On Sunday, two other Republican Senate critics of Tillerson, John McCain and Lindsey Graham, dropped their opposition. They issued a joint statement declaring, “Though we still have concerns about his past dealings with the Russian government and President Vladimir Putin, we believe that Mr. Tillerson can be an effective advocate for US interests.”

All three Republicans had criticized Tillerson as unduly pro-Russian, citing his many years with ExxonMobil making deals with Russia, the world’s largest oil producer, and his having received an Order of Friendship in 2013, awarded personally by Putin.

In his confirmation hearing, Tillerson went out of his way to appease both Republican and Democratic war hawks in relation to both Russia and China.
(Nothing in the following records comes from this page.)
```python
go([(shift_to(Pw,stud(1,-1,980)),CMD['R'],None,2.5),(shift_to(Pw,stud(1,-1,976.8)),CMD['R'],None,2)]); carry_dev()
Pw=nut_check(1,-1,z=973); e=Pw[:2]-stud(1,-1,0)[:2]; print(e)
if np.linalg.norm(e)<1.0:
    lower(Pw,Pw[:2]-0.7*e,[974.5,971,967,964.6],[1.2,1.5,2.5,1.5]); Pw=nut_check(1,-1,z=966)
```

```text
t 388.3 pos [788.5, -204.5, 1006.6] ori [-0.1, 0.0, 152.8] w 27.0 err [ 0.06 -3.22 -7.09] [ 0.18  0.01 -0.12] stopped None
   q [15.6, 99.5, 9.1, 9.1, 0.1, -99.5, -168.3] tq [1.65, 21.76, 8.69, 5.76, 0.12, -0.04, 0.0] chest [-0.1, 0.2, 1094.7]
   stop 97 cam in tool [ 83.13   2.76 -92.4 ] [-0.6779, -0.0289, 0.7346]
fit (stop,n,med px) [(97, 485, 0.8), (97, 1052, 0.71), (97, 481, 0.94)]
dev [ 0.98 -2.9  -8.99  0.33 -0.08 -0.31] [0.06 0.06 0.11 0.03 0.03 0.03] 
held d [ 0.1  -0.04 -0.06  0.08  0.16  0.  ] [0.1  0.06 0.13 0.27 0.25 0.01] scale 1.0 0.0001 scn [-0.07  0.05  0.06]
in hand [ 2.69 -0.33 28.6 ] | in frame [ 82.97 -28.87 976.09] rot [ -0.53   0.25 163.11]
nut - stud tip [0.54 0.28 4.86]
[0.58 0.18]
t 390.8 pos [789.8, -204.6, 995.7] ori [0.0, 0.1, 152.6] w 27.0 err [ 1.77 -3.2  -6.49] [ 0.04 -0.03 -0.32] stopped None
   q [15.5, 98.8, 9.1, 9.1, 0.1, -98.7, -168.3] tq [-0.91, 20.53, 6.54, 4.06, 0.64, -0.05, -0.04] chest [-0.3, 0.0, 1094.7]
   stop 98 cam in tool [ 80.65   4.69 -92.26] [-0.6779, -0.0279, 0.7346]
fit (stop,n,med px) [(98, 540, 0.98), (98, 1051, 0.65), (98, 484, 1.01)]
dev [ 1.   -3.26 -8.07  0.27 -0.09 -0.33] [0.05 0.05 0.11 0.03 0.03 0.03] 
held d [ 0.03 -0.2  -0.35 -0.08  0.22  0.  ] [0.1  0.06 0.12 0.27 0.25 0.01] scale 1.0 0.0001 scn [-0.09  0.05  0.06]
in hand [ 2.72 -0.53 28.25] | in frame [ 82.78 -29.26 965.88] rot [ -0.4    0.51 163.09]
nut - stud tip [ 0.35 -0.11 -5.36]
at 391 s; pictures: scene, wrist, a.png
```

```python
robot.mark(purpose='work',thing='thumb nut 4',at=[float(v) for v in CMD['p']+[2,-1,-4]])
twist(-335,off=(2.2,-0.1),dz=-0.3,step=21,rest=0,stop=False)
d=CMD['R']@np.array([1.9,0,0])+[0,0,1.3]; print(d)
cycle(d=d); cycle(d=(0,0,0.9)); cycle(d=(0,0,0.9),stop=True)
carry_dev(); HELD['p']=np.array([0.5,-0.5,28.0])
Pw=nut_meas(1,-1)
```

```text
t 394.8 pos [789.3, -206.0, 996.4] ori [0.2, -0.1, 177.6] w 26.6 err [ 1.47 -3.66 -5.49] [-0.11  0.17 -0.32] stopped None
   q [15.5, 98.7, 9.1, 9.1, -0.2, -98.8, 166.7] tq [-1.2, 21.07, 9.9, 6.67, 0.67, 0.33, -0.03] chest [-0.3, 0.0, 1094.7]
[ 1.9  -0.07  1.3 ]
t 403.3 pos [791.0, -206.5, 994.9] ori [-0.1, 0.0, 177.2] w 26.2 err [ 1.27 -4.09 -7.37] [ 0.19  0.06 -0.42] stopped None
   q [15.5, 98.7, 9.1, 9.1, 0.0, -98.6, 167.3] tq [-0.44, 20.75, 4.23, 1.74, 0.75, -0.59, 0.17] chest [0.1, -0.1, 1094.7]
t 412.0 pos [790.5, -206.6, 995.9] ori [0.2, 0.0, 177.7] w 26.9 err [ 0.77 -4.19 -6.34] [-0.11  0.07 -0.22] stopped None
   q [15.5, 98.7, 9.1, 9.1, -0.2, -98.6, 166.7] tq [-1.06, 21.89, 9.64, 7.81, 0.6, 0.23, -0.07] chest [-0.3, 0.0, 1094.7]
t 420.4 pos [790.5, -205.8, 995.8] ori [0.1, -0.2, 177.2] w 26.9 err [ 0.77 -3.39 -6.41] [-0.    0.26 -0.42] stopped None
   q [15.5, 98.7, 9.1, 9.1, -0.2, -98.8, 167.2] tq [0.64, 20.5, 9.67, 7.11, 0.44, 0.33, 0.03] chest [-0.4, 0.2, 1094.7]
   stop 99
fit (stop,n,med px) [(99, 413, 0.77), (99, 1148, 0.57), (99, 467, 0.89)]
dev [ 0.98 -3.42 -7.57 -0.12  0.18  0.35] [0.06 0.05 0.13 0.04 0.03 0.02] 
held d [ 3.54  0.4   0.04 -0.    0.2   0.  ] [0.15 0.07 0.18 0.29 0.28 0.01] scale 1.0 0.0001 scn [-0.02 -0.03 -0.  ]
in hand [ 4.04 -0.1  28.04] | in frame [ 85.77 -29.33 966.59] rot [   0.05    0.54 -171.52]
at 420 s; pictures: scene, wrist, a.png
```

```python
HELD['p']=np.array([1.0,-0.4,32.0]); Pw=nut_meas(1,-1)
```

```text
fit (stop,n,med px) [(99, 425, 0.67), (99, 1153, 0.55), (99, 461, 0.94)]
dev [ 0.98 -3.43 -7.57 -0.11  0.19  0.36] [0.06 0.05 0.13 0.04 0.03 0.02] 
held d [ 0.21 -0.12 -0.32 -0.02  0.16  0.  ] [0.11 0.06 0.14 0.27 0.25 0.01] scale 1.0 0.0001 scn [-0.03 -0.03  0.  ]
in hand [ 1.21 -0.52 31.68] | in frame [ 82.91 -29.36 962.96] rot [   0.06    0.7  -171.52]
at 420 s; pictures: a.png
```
He called for a tough line against both nuclear powers, even suggesting that the US might block China from accessing its own islets in the South China Sea, on the grounds that these bits of land had been artificially created and were not legally Chinese territory.

At a press briefing at the White House Monday, Trump’s press secretary Sean Spicer confirmed that blocking China from its islets was indeed under consideration by the Trump administration. Chinese spokesmen have called any such action tantamount to an act of war.

The Democrats who voted against Tillerson did so for the same reason that McCain, Graham and Rubio had initially criticized him: his business ties to Russia. The top Democrat on the committee, Ben Cardin of Maryland, said a major issue was Tillerson’s unwillingness use the term “war crimes” to describe Russian military operations in Syria. He contrasted Tillerson’s responses to the more hawkish language of the new Secretary of Defense Mattis and South Carolina Governor Nikki Haley, named by Trump to become ambassador to the United Nations.

Cardin, Schumer, McCain and Graham are planning to introduce legislation that would bar the reduction of economic sanctions against Russia without congressional approval. The bill, likely to have overwhelming bipartisan support, could be scuttled only by the intervention of Senate Majority Leader Mitch McConnell, who controls the flow of legislation.

The sanctions bill is part of the continuing campaign waged by the Democrats and a section of the Republicans throughout the Trump transition centered on the claim that the Russian government hacked into the emails of the Democratic National Committee and the Clinton campaign in an effort to aid Trump. The purpose of this propaganda offensive, which lacks any factual foundation, is to prevent any softening in the hardline anti-Russian policy adopted by the Obama administration in 2014 as part of the US intervention that brought down the elected pro-Russian government in Ukraine and replaced it with the current far-right, pro-US regime.